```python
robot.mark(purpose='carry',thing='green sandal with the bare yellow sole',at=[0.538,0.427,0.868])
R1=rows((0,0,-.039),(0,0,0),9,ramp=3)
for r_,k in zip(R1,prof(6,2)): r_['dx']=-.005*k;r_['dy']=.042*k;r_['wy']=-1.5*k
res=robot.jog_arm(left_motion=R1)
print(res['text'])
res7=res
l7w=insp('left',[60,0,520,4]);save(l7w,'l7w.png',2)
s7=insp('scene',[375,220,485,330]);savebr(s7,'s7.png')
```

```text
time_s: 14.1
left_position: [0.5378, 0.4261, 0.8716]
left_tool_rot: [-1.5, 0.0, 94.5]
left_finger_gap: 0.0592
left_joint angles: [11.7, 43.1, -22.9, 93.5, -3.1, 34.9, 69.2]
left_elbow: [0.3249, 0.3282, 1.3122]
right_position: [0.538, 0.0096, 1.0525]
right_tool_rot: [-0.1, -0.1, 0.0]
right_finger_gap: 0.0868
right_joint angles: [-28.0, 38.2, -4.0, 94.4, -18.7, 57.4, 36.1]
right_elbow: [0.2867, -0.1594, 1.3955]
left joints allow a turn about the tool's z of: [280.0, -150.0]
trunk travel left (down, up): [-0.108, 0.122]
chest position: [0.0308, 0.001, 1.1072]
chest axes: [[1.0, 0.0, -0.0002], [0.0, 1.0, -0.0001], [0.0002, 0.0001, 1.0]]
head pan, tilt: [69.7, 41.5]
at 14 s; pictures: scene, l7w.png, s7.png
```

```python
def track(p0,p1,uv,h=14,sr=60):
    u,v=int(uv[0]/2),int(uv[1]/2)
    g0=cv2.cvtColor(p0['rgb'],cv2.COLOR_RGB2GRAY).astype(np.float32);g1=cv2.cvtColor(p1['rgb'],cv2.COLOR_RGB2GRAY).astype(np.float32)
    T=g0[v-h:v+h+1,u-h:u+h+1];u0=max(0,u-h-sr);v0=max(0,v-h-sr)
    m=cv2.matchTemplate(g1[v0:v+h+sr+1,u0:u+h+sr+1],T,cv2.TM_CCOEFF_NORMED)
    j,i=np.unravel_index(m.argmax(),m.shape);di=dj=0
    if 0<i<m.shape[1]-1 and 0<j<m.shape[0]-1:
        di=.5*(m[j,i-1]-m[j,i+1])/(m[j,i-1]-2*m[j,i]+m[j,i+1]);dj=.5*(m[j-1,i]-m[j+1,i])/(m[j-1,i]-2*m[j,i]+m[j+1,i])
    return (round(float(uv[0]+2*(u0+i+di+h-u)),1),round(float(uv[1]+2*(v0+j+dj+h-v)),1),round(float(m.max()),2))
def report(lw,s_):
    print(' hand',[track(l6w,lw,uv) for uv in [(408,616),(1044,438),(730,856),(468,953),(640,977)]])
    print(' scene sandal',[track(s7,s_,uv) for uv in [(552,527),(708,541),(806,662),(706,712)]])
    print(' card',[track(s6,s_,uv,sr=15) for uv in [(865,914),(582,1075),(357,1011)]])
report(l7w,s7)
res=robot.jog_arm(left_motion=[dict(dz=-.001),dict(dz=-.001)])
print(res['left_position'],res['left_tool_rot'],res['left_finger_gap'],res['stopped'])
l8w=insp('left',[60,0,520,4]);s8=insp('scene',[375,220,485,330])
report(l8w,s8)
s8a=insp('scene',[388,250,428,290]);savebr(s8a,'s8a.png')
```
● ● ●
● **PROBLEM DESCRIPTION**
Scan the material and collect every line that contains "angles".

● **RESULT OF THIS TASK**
left_joint angles: [11.7, 43.1, -22.9, 93.5, -3.1, 34.9, 69.2]
right_joint angles: [-28.0, 38.2, -4.0, 94.4, -18.7, 57.4, 36.1]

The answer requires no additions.